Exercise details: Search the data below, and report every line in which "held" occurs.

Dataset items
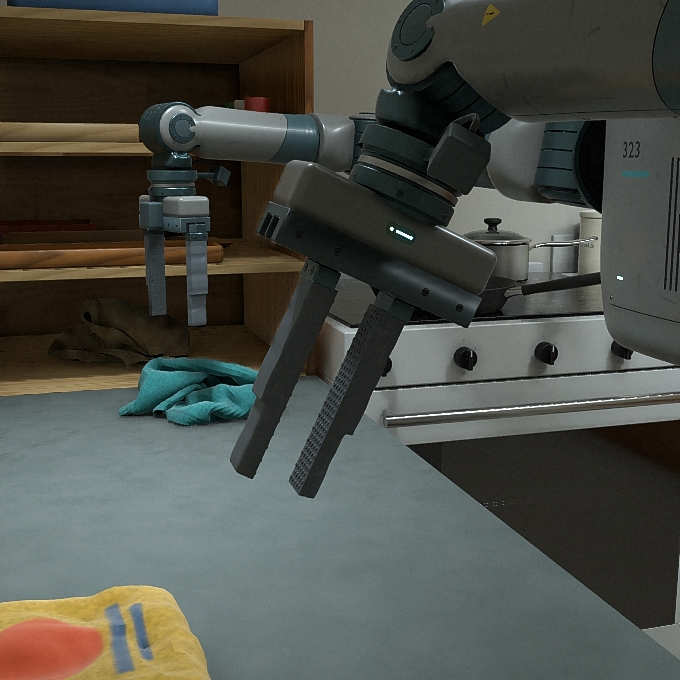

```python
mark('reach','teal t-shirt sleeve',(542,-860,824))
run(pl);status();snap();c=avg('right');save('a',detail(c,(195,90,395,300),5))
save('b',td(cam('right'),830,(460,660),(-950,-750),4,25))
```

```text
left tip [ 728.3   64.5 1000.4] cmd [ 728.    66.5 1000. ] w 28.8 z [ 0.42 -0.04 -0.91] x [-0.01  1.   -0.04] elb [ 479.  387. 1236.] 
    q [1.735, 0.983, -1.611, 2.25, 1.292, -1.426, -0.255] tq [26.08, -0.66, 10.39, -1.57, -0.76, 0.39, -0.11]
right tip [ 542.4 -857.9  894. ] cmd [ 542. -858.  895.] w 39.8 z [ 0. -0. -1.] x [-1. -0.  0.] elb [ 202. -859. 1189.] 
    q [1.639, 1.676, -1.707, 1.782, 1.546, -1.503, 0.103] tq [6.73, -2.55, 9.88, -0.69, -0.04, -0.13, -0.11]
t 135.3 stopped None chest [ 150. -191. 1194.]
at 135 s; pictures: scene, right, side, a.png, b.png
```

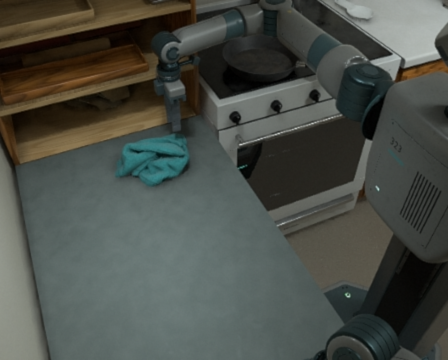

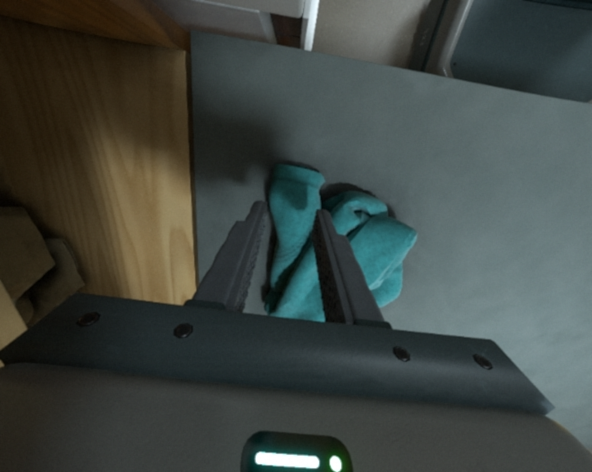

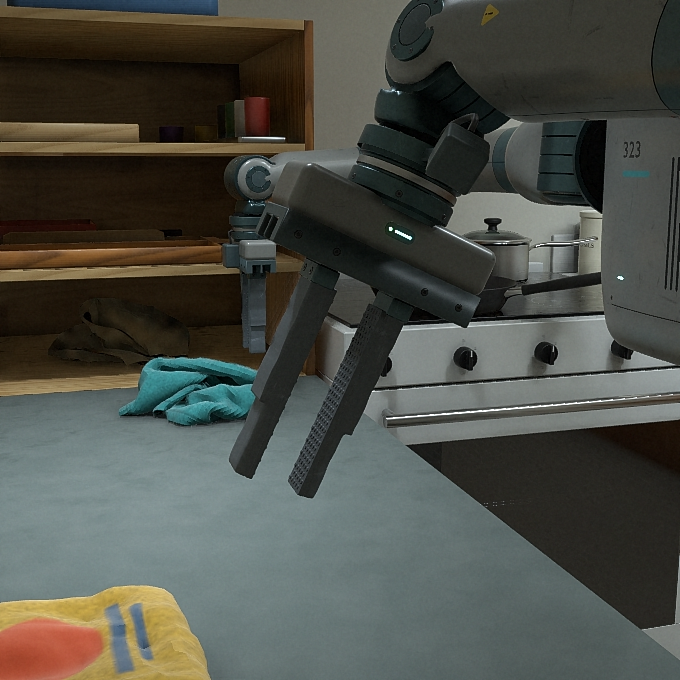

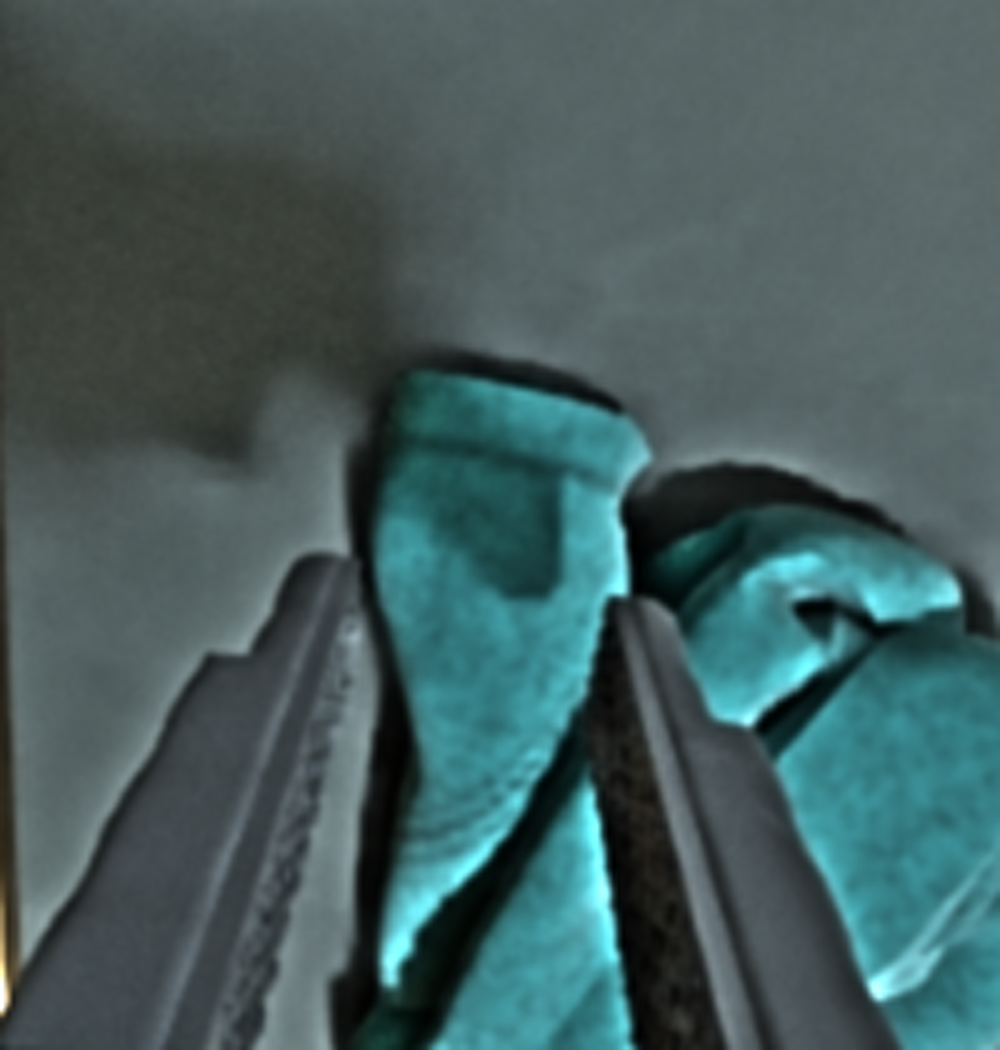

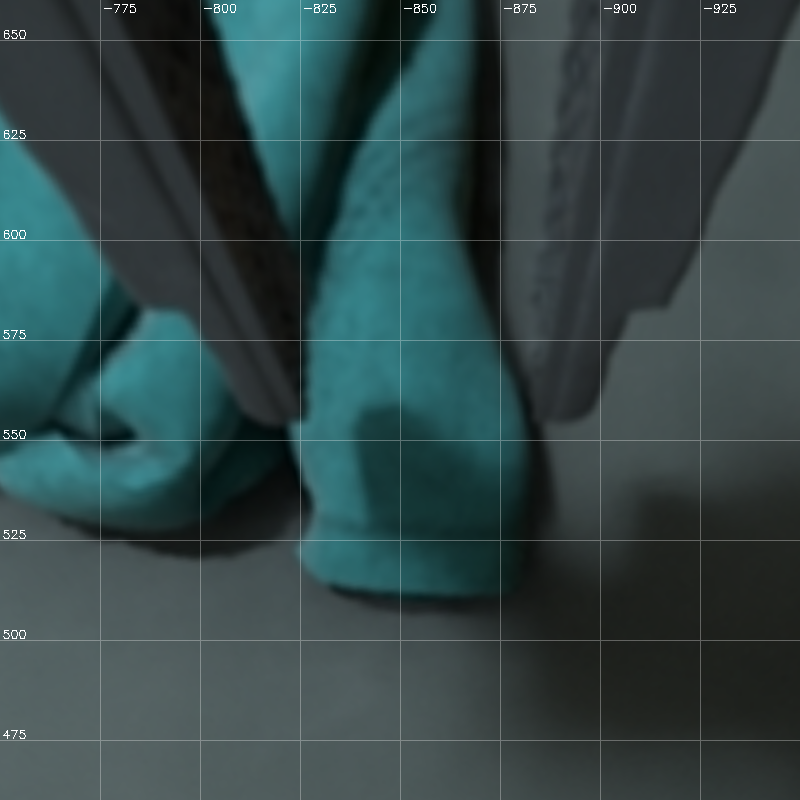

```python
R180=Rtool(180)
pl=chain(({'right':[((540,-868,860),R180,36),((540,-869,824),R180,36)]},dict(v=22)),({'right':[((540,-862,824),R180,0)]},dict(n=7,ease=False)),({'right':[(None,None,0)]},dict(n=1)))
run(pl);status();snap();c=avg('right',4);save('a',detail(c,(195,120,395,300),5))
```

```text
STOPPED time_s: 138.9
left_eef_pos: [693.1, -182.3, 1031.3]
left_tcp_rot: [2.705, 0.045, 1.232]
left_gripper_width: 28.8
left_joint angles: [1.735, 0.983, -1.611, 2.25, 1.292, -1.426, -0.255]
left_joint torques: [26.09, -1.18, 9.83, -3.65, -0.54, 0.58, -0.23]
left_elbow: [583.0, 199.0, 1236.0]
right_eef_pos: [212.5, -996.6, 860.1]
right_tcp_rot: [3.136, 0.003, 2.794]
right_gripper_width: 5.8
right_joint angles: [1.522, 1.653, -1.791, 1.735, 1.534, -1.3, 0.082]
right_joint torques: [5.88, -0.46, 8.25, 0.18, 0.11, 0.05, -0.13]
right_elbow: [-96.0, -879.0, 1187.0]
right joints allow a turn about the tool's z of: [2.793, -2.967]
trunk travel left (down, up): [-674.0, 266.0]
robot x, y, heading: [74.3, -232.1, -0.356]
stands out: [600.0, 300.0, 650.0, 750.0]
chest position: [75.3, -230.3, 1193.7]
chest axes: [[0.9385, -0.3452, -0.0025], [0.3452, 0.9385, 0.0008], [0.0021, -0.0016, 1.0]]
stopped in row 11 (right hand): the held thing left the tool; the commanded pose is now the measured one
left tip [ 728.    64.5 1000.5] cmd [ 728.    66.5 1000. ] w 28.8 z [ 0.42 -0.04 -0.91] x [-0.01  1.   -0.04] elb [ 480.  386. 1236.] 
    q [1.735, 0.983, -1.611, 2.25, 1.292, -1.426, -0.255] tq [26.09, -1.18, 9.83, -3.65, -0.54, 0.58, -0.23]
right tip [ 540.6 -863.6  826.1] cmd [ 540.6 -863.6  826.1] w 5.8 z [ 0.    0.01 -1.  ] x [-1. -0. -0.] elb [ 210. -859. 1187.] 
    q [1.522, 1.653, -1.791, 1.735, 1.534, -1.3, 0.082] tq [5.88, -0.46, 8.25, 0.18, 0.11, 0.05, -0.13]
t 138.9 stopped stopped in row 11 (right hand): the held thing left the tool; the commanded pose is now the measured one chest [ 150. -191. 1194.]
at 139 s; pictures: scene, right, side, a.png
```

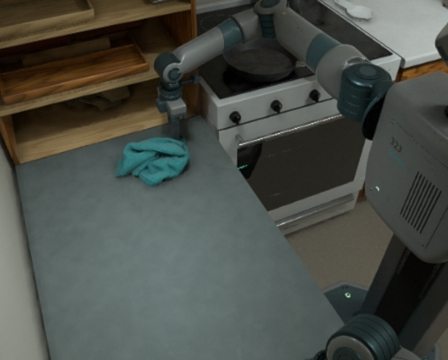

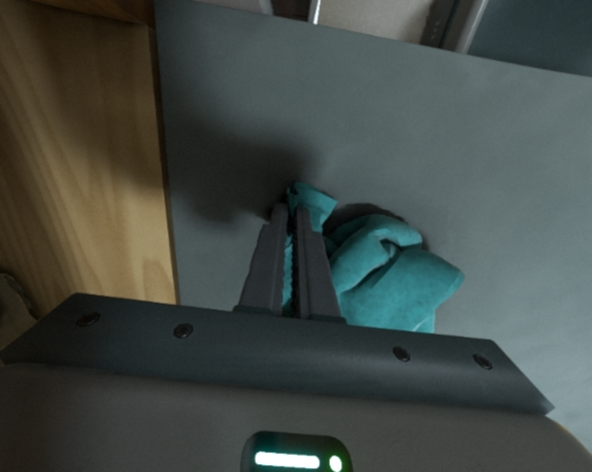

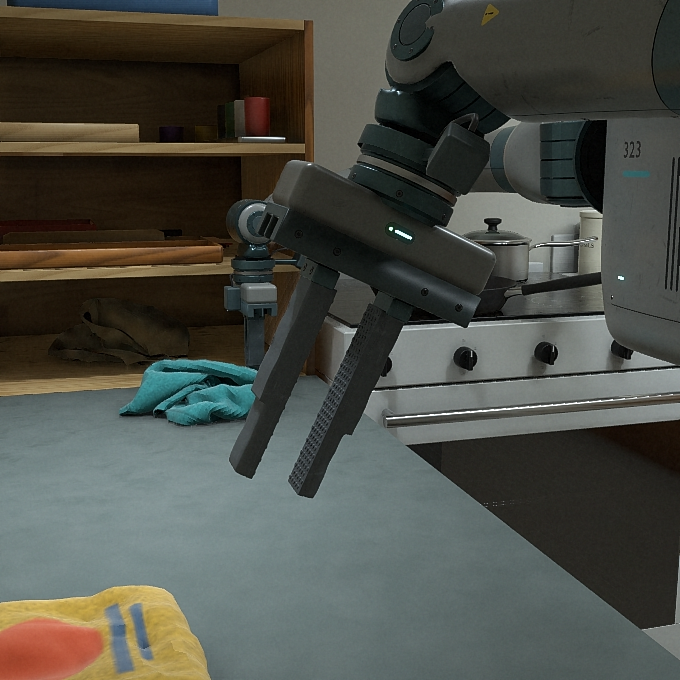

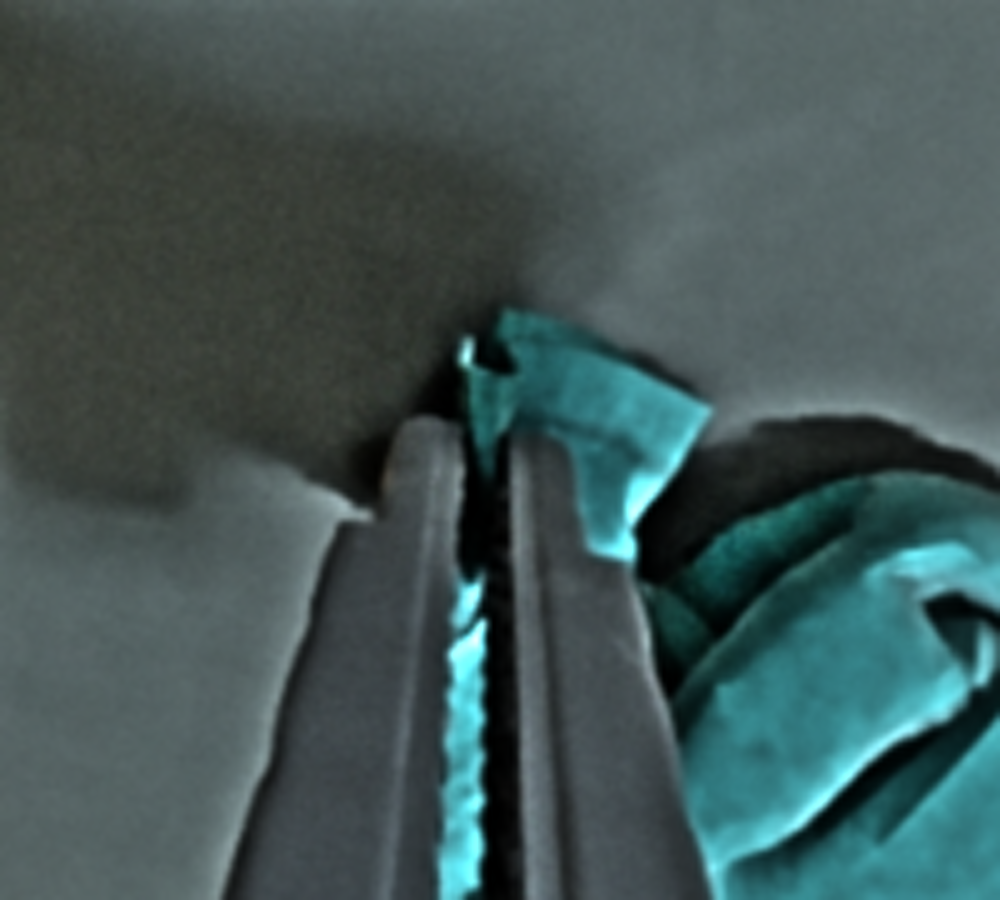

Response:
stopped in row 11 (right hand): the held thing left the tool; the commanded pose is now the measured one
t 138.9 stopped stopped in row 11 (right hand): the held thing left the tool; the commanded pose is now the measured one chest [ 150. -191. 1194.]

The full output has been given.